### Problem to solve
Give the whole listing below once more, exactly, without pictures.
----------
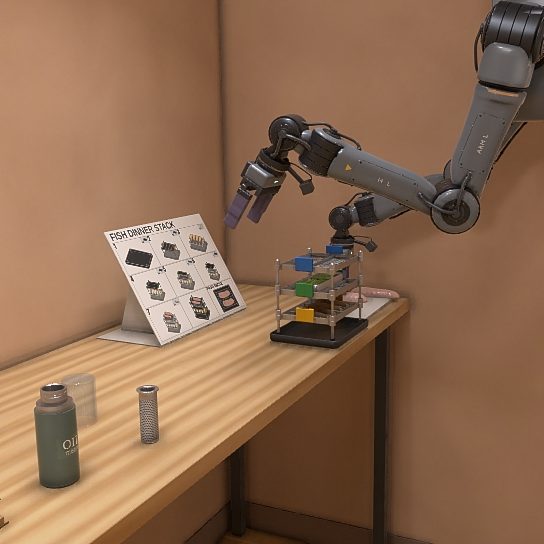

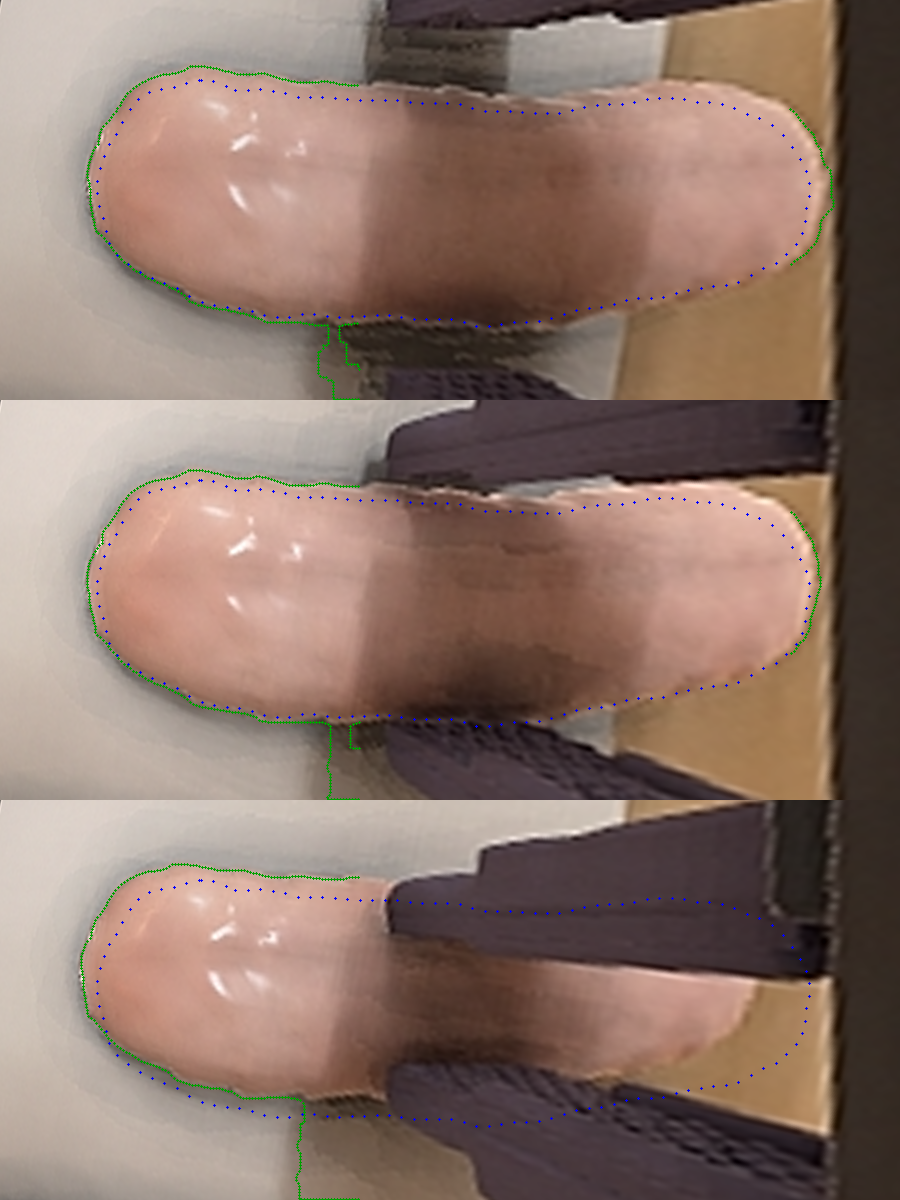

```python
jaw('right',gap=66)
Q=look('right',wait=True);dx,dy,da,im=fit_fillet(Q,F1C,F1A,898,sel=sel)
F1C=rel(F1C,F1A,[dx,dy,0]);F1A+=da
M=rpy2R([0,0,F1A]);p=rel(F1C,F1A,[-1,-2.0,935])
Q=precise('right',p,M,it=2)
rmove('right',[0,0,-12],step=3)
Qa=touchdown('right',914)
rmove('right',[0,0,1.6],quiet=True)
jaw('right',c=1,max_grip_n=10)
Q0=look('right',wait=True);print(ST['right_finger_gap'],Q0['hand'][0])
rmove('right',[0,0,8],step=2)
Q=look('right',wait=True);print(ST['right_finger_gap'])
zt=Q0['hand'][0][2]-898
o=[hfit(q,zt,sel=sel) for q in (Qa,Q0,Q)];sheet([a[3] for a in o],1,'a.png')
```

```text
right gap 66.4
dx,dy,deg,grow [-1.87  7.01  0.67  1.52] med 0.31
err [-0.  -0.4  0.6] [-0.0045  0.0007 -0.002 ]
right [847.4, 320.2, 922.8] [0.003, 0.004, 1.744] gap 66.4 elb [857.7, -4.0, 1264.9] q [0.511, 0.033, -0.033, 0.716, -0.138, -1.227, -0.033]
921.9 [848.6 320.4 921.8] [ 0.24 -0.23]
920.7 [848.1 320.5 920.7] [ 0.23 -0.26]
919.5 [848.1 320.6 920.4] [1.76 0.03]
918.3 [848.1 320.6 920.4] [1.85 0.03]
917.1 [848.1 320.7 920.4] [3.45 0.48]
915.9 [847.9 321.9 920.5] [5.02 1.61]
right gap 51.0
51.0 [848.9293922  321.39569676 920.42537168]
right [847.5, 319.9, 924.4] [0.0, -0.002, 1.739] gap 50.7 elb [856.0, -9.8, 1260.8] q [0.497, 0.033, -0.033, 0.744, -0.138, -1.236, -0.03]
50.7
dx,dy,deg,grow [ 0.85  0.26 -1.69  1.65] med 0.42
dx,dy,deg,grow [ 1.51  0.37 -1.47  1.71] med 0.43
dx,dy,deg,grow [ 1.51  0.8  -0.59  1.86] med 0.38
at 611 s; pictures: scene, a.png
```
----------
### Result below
```python
jaw('right',gap=66)
Q=look('right',wait=True);dx,dy,da,im=fit_fillet(Q,F1C,F1A,898,sel=sel)
F1C=rel(F1C,F1A,[dx,dy,0]);F1A+=da
M=rpy2R([0,0,F1A]);p=rel(F1C,F1A,[-1,-2.0,935])
Q=precise('right',p,M,it=2)
rmove('right',[0,0,-12],step=3)
Qa=touchdown('right',914)
rmove('right',[0,0,1.6],quiet=True)
jaw('right',c=1,max_grip_n=10)
Q0=look('right',wait=True);print(ST['right_finger_gap'],Q0['hand'][0])
rmove('right',[0,0,8],step=2)
Q=look('right',wait=True);print(ST['right_finger_gap'])
zt=Q0['hand'][0][2]-898
o=[hfit(q,zt,sel=sel) for q in (Qa,Q0,Q)];sheet([a[3] for a in o],1,'a.png')
```

```text
right gap 66.4
dx,dy,deg,grow [-1.87  7.01  0.67  1.52] med 0.31
err [-0.  -0.4  0.6] [-0.0045  0.0007 -0.002 ]
right [847.4, 320.2, 922.8] [0.003, 0.004, 1.744] gap 66.4 elb [857.7, -4.0, 1264.9] q [0.511, 0.033, -0.033, 0.716, -0.138, -1.227, -0.033]
921.9 [848.6 320.4 921.8] [ 0.24 -0.23]
920.7 [848.1 320.5 920.7] [ 0.23 -0.26]
919.5 [848.1 320.6 920.4] [1.76 0.03]
918.3 [848.1 320.6 920.4] [1.85 0.03]
917.1 [848.1 320.7 920.4] [3.45 0.48]
915.9 [847.9 321.9 920.5] [5.02 1.61]
right gap 51.0
51.0 [848.9293922  321.39569676 920.42537168]
right [847.5, 319.9, 924.4] [0.0, -0.002, 1.739] gap 50.7 elb [856.0, -9.8, 1260.8] q [0.497, 0.033, -0.033, 0.744, -0.138, -1.236, -0.03]
50.7
dx,dy,deg,grow [ 0.85  0.26 -1.69  1.65] med 0.42
dx,dy,deg,grow [ 1.51  0.37 -1.47  1.71] med 0.43
dx,dy,deg,grow [ 1.51  0.8  -0.59  1.86] med 0.38
at 611 s; pictures: scene, a.png
```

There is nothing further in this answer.